Hari Buruh pada 1 Mei dan Hari Pendidikan 2 Mei mungkin tidak kebetulan diperingati secara berturutan; garis tangan buruh dan pengajar ternyata serupa.
Hari buruh kali ini disemangati aksi turun ke jalan para pekerja kampus. Mereka mengklaim sebagai sarikat pekerja kampus. Mereka menyuarakan hak mereka sebagai buruh yang berserikat.
Advertisement
Intelektual Tukang
Istilah intelektual tukang ini tidaklah baru, karena istilah ini sering dipakai oleh sarjana sosiologi dan mahasiswa pada umumnya di UGM dan beberapa kampus lainnya di Yogyakarta pada awal tahun 2000-an.
Saat itu, pada suatu seminar nasional yang membahas makna intelektual, sosiolog kritis Prof. Heru Nugroho juga aktif mempromosikan istilah ‘intelektual tukang’ ini. Saat itu ghirah intelektualitas sangatlah tinggi.

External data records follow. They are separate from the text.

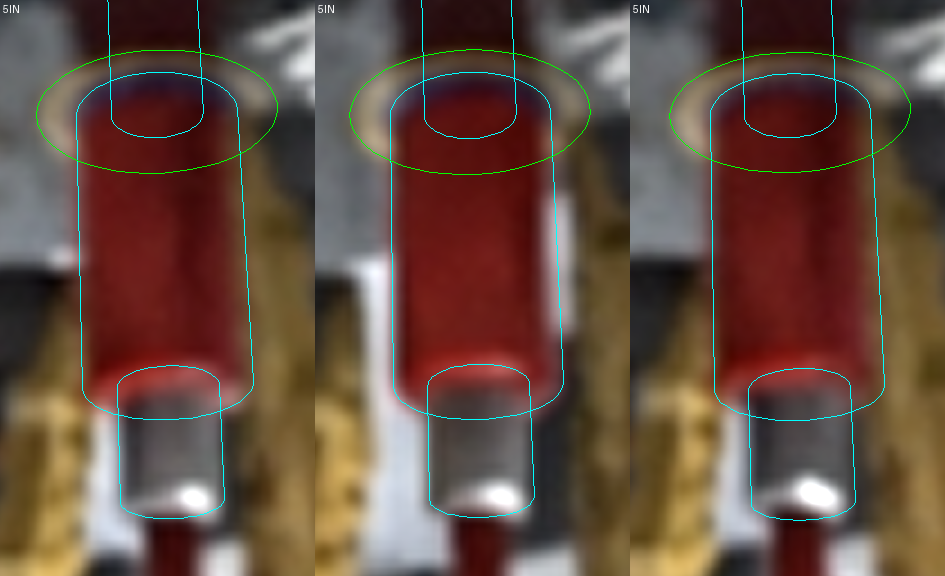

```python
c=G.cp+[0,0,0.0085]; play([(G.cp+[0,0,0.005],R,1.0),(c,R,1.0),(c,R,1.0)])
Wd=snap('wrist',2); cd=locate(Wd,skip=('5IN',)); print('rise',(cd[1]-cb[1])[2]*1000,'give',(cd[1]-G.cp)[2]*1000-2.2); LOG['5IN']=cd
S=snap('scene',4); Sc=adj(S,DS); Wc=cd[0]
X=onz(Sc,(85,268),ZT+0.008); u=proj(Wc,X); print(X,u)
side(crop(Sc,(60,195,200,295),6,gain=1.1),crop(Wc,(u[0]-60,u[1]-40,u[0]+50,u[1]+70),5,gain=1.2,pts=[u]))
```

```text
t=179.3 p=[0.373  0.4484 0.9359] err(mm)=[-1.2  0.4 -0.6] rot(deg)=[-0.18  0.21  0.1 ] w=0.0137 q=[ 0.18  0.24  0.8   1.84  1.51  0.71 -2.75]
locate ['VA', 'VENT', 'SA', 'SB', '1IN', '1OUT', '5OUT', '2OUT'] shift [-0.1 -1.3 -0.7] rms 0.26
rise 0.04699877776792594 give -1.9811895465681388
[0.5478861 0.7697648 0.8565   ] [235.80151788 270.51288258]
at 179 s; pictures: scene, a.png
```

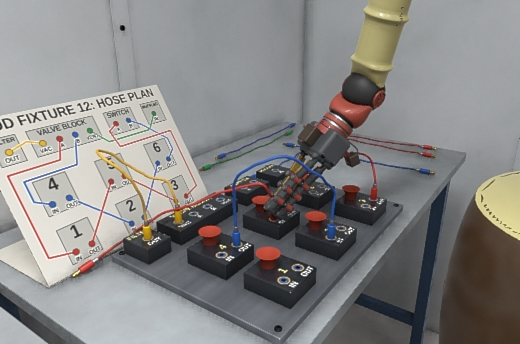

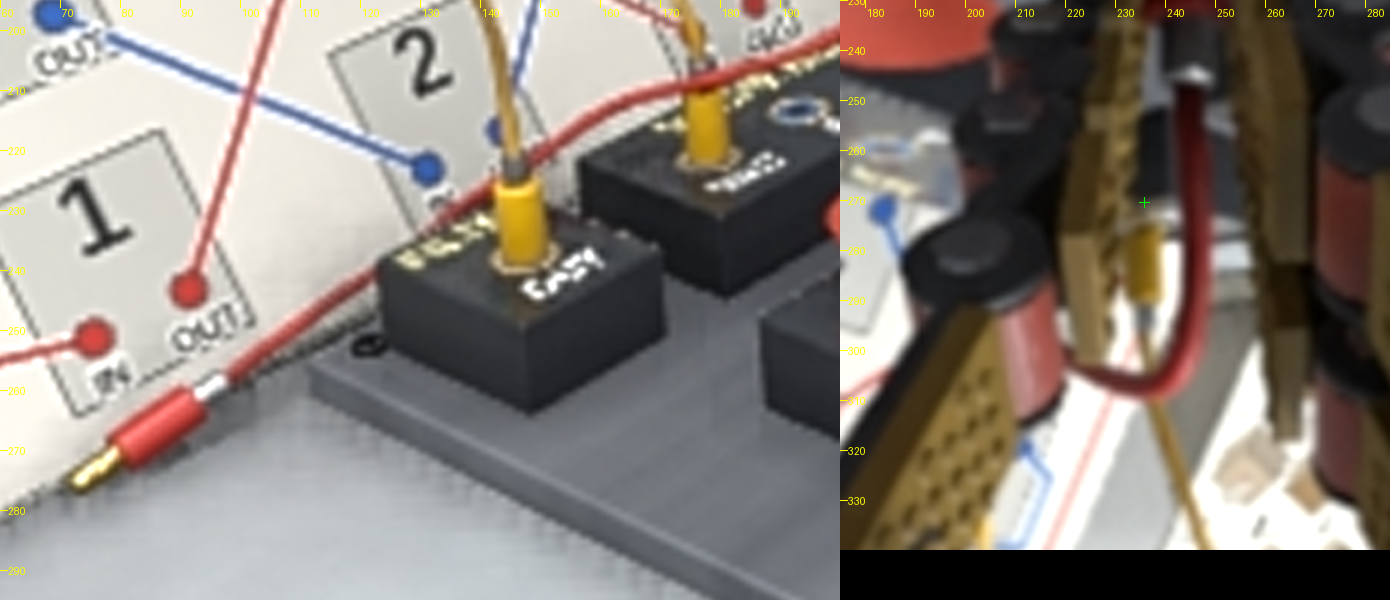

Intelektual tukang dihadapkan dengan istilah intelektual kritis, yang merupakan intelektual sesungguhnya. Seperti layaknya pekerjaan tukang, intelektual tukang merakit material untuk menjadi suatu produk.
Misalnya, kayu menjadi kursi dan meja. Intelektual tukang mengerjakan pekerjaan teknis-mekanis. Jadi ada dua macam wilayah kerja intelektual: teknis-instrumental mekanis dan kritis.
Secara umum, istilah intelektual tidak hanya untuk pengajar atau dosen saja. Dahulu kita mengenal intelektual kritis seperti Tan Malaka, Syahrir, Haji Agus Salim, Soekarno, Hatta, A. Hassan Bandung, Natsir, Kartini, H.O.S. Tjokroaminoto, Ahmad Dahlan, Ki Hajar Dewantara, dan Mohammad Yamin.
Seperti yang dikatakan oleh intelektual publik yang kritis, Daniel Dhakidae, “tugas intelektual adalah mengkritik tanpa henti”.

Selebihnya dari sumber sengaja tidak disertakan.